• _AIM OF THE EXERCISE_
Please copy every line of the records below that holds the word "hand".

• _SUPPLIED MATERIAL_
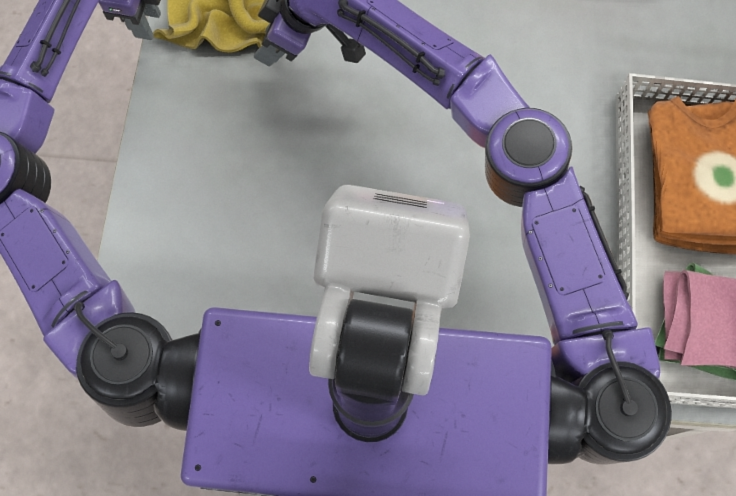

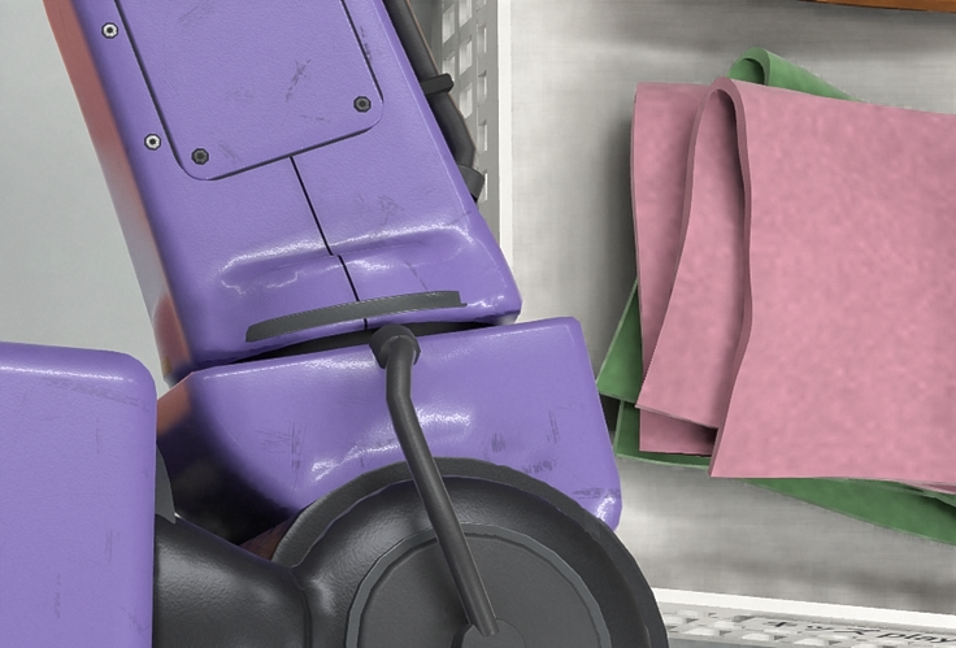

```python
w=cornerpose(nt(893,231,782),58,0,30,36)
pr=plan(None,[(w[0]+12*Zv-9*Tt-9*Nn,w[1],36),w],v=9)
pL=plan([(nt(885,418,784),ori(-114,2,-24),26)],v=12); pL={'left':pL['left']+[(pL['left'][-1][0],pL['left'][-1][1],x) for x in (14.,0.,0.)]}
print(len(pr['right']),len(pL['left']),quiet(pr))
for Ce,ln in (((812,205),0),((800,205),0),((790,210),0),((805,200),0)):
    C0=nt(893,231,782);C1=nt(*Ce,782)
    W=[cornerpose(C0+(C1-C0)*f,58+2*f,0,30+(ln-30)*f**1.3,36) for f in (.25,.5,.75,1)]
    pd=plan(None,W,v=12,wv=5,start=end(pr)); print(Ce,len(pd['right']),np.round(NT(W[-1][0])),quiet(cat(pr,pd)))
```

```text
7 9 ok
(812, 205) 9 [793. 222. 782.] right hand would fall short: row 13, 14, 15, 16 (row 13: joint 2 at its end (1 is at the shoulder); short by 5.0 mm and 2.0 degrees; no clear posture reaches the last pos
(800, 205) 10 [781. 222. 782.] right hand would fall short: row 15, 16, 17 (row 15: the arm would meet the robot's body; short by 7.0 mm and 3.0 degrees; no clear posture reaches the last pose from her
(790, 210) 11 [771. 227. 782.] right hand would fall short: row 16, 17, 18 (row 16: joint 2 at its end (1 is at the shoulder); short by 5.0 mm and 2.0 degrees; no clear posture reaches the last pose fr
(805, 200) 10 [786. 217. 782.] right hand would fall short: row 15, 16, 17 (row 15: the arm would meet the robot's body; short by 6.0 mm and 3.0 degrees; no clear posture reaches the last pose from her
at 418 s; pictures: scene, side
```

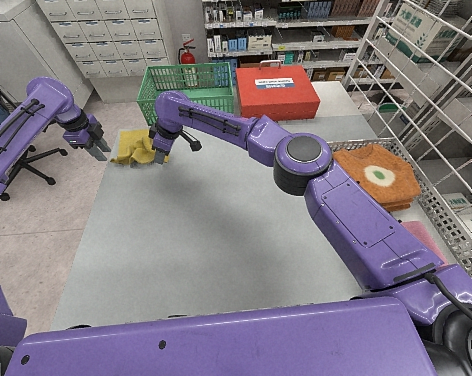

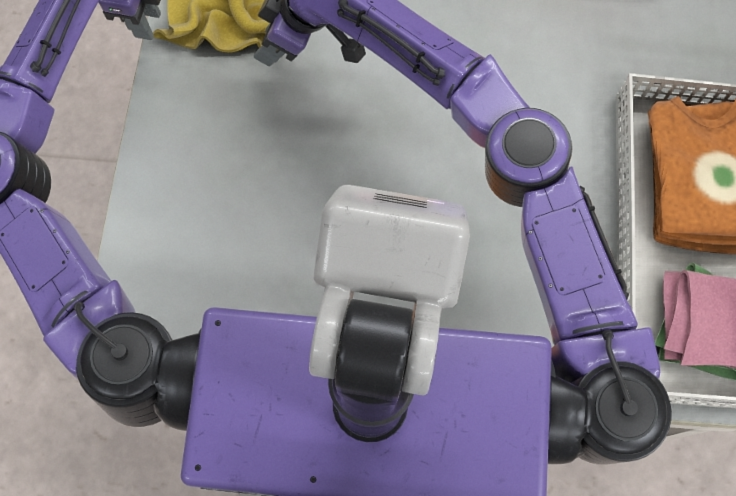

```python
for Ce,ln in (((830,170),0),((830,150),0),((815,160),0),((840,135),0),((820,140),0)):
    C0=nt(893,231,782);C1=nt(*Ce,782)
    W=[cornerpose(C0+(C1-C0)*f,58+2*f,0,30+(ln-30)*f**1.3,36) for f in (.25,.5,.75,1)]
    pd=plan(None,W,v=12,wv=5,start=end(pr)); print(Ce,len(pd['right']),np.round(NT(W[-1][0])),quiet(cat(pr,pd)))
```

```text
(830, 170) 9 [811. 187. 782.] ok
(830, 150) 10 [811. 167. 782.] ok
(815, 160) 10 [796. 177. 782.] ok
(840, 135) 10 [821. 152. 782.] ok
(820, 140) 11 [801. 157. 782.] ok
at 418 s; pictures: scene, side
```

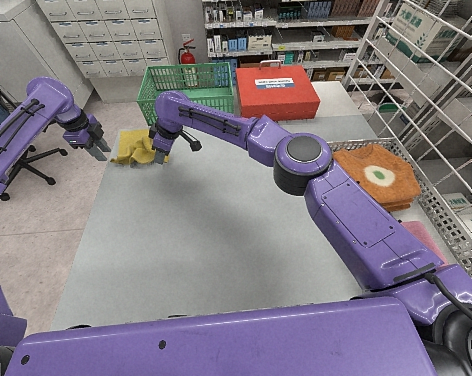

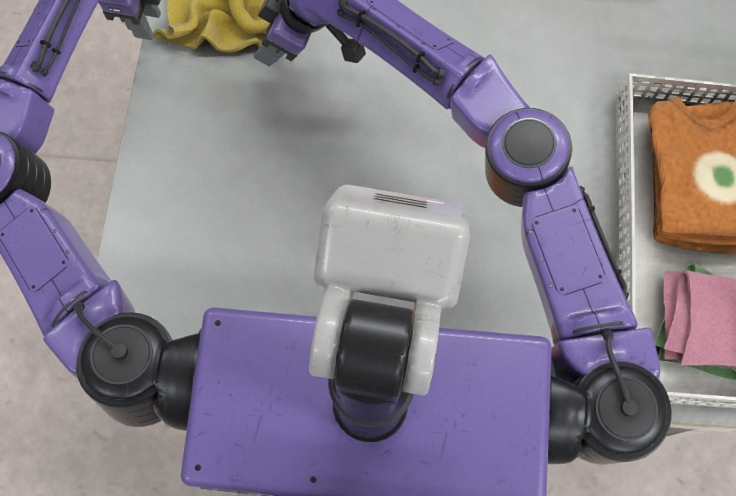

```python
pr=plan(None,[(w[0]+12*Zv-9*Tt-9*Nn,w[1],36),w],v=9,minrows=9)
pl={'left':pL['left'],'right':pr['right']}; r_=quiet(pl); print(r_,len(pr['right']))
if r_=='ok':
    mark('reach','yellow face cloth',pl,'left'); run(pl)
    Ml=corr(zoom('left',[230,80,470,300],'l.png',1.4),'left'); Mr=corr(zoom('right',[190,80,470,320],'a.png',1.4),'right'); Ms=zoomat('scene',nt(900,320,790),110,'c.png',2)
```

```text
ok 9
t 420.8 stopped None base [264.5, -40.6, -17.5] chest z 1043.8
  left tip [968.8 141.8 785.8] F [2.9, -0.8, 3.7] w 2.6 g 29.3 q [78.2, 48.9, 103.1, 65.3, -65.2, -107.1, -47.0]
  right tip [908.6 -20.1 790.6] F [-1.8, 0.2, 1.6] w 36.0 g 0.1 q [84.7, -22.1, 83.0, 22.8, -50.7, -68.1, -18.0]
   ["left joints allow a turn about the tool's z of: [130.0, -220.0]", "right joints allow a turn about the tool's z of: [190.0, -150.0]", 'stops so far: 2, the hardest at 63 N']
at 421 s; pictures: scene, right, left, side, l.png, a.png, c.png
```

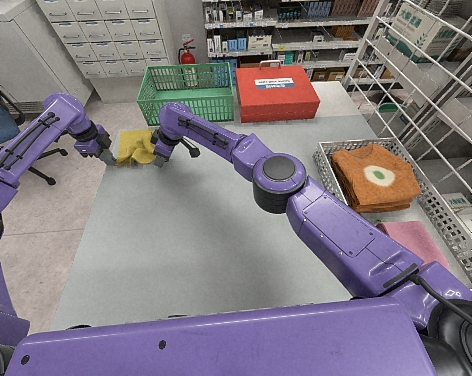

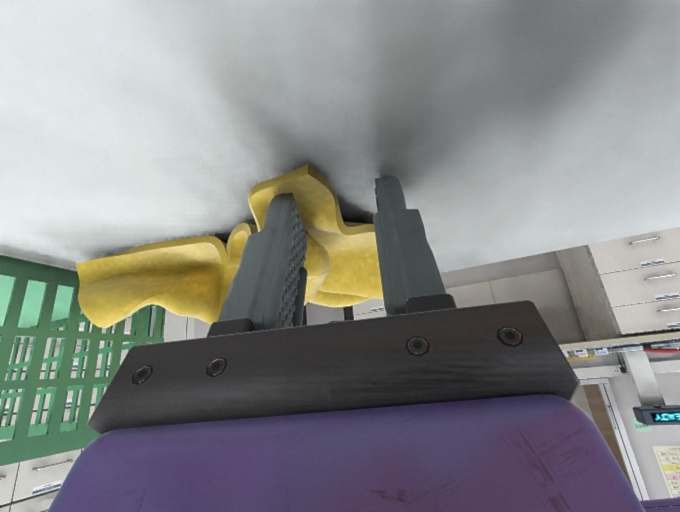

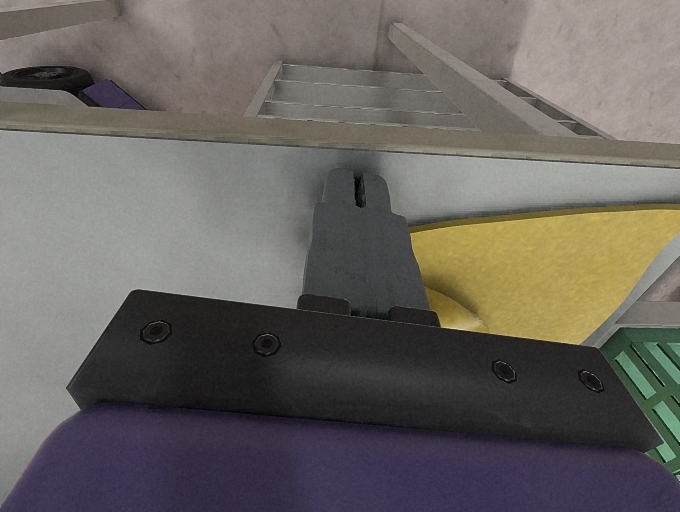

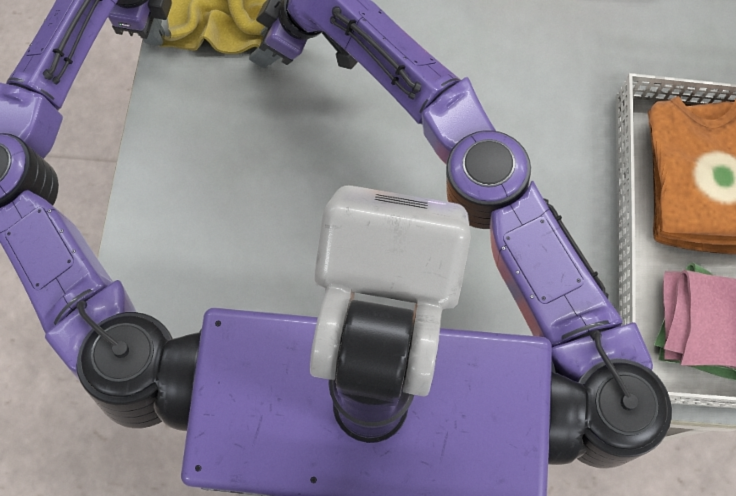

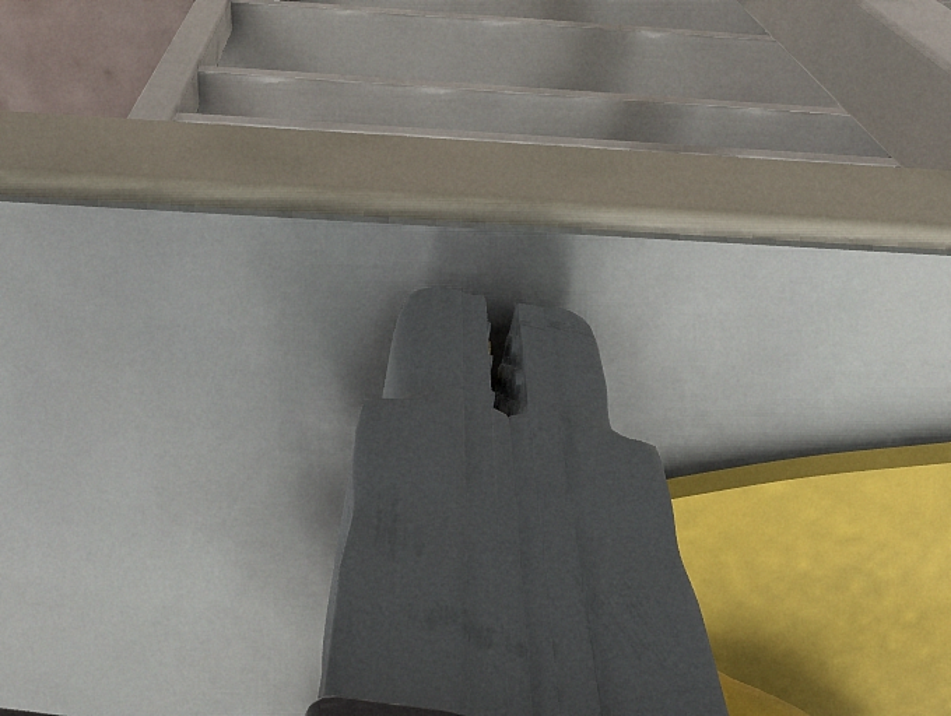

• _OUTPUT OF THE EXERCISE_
(812, 205) 9 [793. 222. 782.] right hand would fall short: row 13, 14, 15, 16 (row 13: joint 2 at its end (1 is at the shoulder); short by 5.0 mm and 2.0 degrees; no clear posture reaches the last pos
(800, 205) 10 [781. 222. 782.] right hand would fall short: row 15, 16, 17 (row 15: the arm would meet the robot's body; short by 7.0 mm and 3.0 degrees; no clear posture reaches the last pose from her
(790, 210) 11 [771. 227. 782.] right hand would fall short: row 16, 17, 18 (row 16: joint 2 at its end (1 is at the shoulder); short by 5.0 mm and 2.0 degrees; no clear posture reaches the last pose fr
(805, 200) 10 [786. 217. 782.] right hand would fall short: row 15, 16, 17 (row 15: the arm would meet the robot's body; short by 6.0 mm and 3.0 degrees; no clear posture reaches the last pose from her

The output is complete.